The Budget Act also requires that group health insurers and health insurers provide department secretaries (individually a “secretary”) with documentation (including comparative analysis) on request that demonstrate the NQTL compliance of the plan. In April 2021, DOL began making these requests. If a secretary determines that a group health plan is inconsistent with budget law, the plan will be presented with documentation that meets the requirements of the NQTL comparative analysis 45 days after the non-compliance is first detected. If the group health plan still does not meet the requirements after the 45-day period has expired, tariff participants must be informed that the group health plan does not meet the NQTLs of the MHPAEA.[4]

Institutions that process benefit applications for insured group health insurers and TPAs ​​as claims administrators for self-insured group health insurers are best able to carry out and document the necessary NQTL comparative analysis. However, getting assistance from carriers and TPAs ​​can be difficult and expensive. If a vendor claims that the NQTL analysis is outside the scope of the administrative service contract or contract, the preparation of this complex documentation is the responsibility of the plan administrator or plan sponsor. It is possible to outsource the creation of the analysis to a performance advisor (for a fee). TPAs may also agree (now or in the future) to only perform the comparative analysis if existing agreements are changed to include this in the scope of work and additional administration fees are paid.

There is another very important reason to complete this analysis. The final provisions of November 13, 2013 as well as the FAQs of the departments of April 2, 2021 provide that, within the meaning of § 104 ERISA, certain documents in connection with parity according to the NQTL rule are considered documents according to which the plan is drawn up or and must be presented upon request by plan participants within 30 days of the request. Documents according to which a group health plan is drawn up or operated include comparative information on the criteria of medical necessity for both M / S services and MH / SUD services as well as documentation of the process strategies, standards of evidence and other factors that are used, to get an NQTL on all. apply advantages of M / S and MH / SUD. See: Q&A 6 in the FAQs dated April 2, 2021 issued by the departments.
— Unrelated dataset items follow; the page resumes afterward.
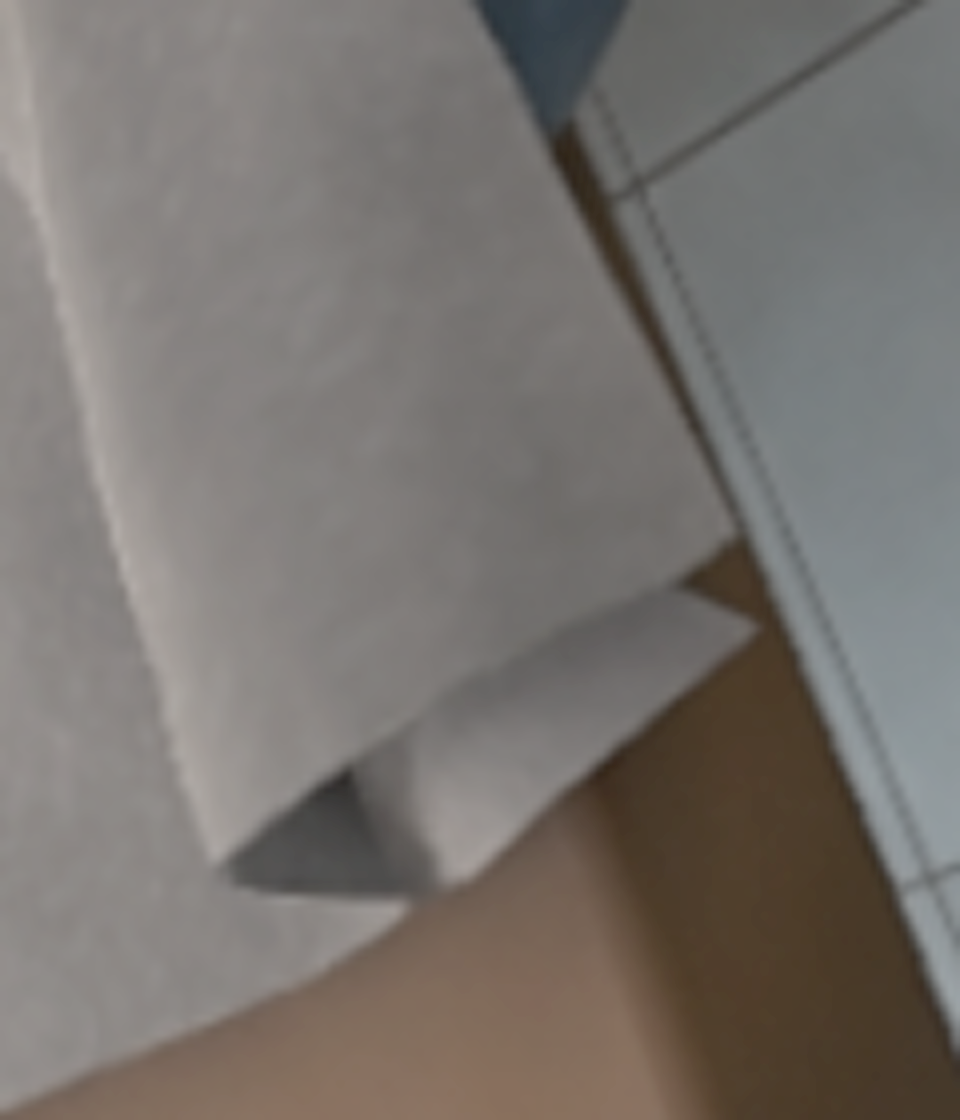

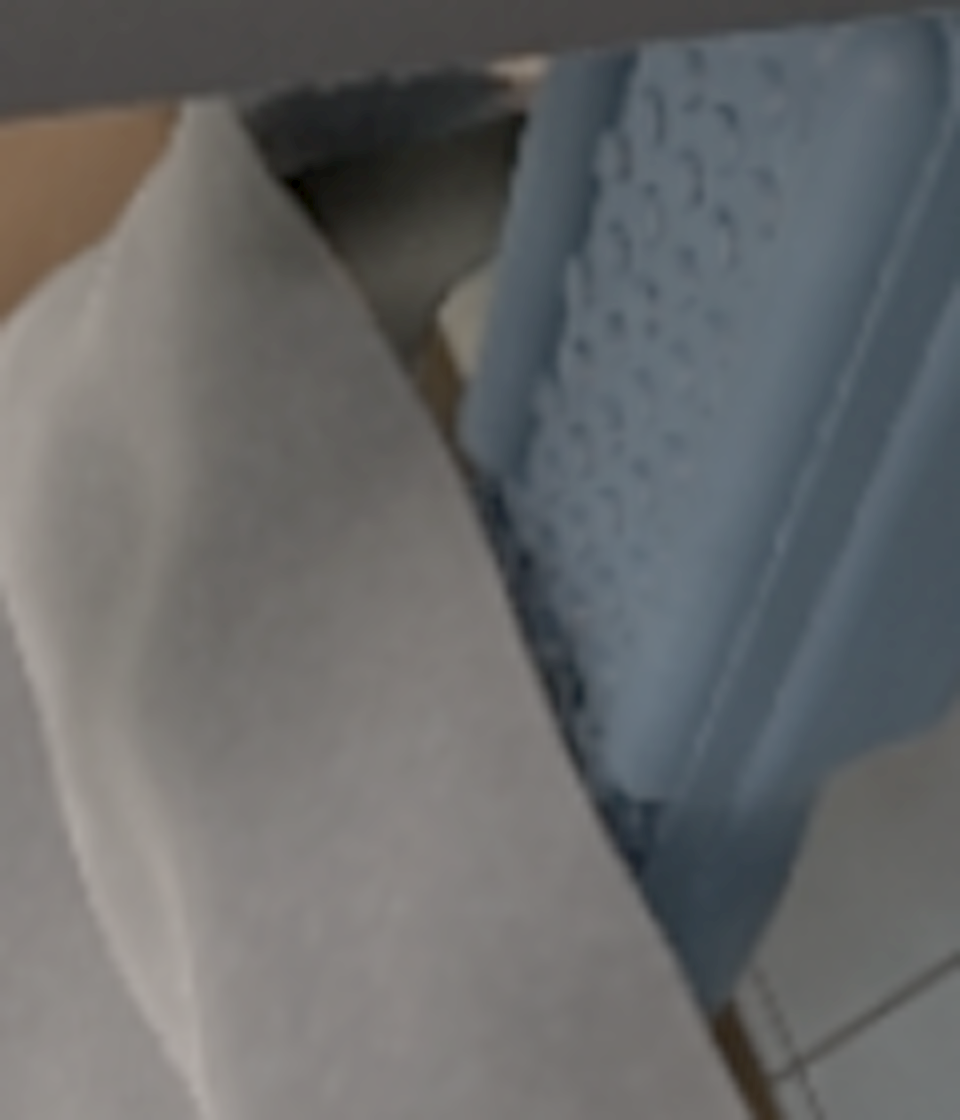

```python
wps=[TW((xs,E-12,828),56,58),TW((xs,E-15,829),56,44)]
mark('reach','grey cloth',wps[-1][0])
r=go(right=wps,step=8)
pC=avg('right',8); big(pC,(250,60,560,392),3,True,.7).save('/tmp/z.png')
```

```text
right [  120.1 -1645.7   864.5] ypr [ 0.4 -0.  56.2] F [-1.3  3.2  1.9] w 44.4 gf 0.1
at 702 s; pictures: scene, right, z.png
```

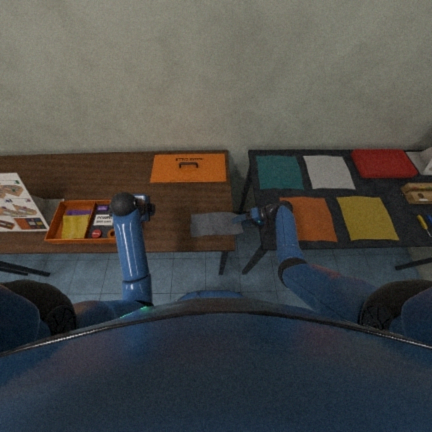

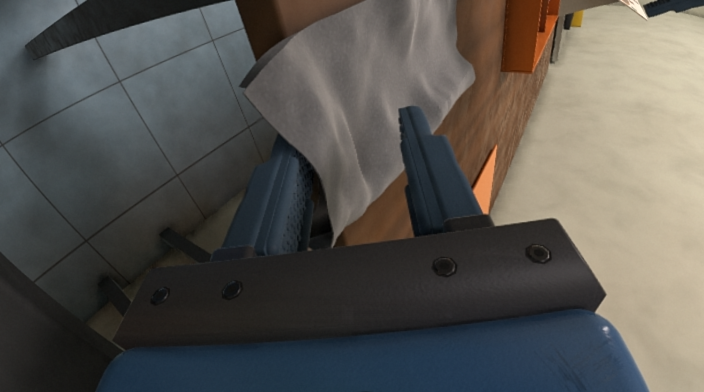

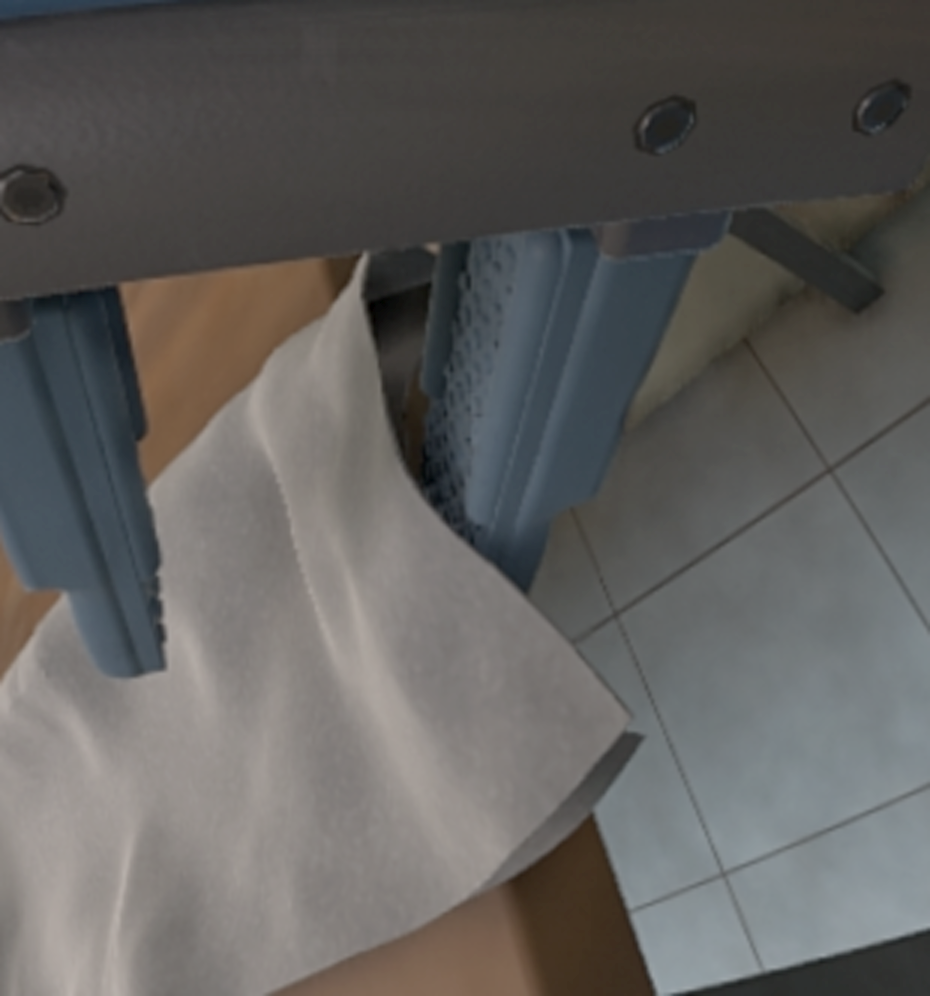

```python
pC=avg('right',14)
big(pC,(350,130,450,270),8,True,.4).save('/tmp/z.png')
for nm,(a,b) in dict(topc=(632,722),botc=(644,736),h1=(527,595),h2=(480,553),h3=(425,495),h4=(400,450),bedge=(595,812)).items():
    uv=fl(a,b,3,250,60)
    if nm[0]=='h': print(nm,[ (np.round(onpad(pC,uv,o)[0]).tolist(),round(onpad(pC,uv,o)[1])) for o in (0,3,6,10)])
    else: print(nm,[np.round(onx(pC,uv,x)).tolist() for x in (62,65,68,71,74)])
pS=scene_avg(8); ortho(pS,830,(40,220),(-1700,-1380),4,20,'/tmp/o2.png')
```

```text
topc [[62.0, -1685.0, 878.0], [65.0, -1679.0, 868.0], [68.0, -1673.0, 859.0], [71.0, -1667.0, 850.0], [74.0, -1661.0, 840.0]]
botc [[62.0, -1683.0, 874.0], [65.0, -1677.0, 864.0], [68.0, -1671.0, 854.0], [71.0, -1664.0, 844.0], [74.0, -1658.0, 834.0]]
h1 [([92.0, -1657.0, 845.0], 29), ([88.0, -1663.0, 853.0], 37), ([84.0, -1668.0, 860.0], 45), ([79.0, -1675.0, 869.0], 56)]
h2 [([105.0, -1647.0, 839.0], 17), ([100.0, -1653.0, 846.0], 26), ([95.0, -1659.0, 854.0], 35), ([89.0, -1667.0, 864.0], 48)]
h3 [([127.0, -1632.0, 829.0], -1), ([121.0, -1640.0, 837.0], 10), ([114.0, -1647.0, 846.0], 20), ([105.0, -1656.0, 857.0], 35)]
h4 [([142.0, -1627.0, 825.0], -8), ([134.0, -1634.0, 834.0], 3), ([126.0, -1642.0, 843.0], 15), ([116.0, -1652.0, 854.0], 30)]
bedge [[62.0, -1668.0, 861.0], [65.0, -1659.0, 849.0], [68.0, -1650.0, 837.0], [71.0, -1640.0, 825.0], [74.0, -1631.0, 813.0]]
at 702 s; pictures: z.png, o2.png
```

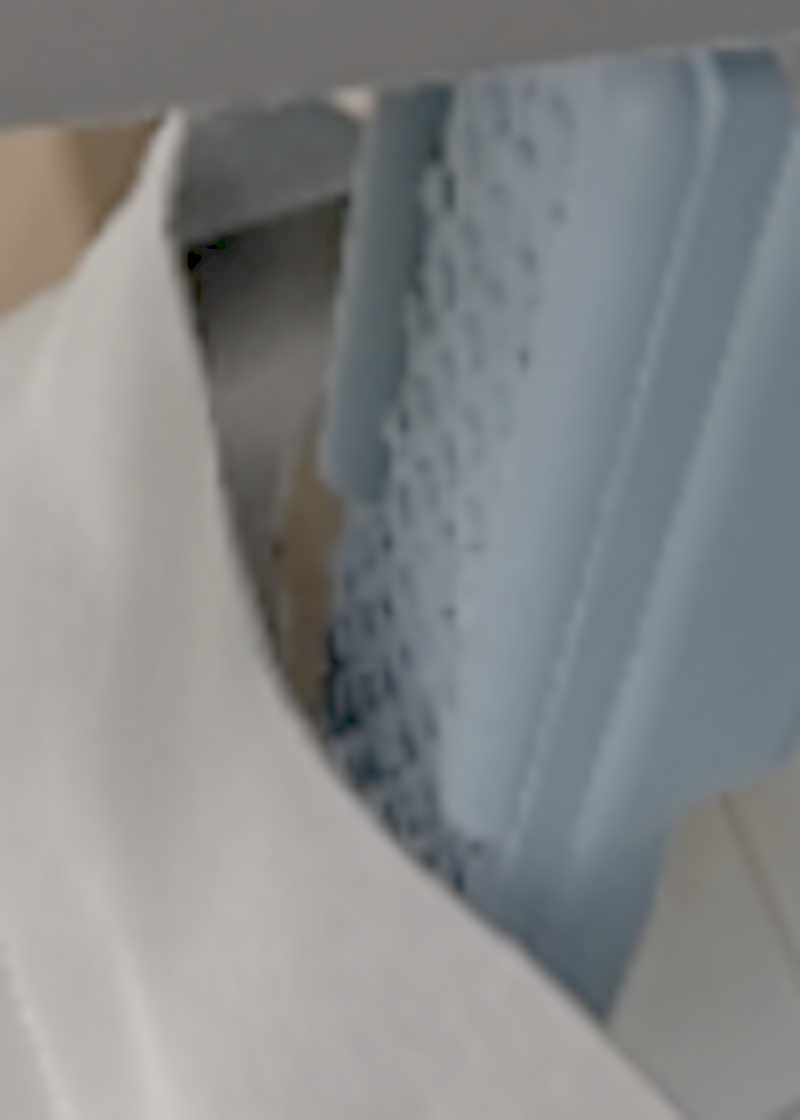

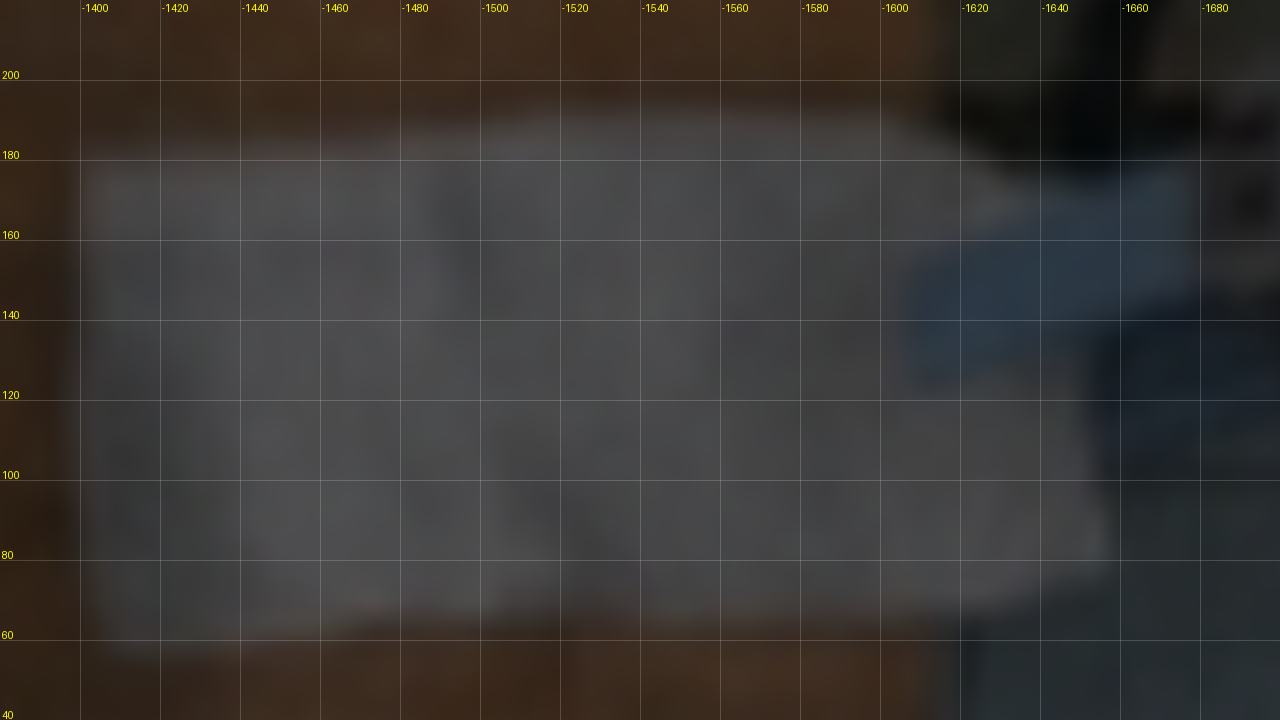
Plan sponsors and administrators should contact their vendors (carriers and TPAs) to determine how best to meet this complicated compliance requirement.

  1. See: Final MHPAEA Regulations issued by the departments on November 13, 2013. Between the MHPAEA regulations in 2010, the NQTL requirements were also measured.
  2. The departments are jointly responsible for enforcing the MHPAEA with the states. State has primary enforcement responsibility for health insurance issuers, while HHS has direct enforcement responsibility for non-state government plans (plans sponsored by state and local governments).
  3. The Department of Labor (“DOL”) expects to focus its enforcement efforts on the following NQTLs: pre-approval requirements, concurrent review requirements, standards for allowing providers to participate in a network (including reimbursement rates); Network-independent reimbursement rates (planning procedure for determining customary, customary and reasonable charges). See: Q&A 8, Department FAQs from April 2, 2021.
  4. Since the parity requirement is not new for NQTLs, the DOL has reportedly rejected apologies for non-compliance due to lack of access to information held only by a group health insurance provider.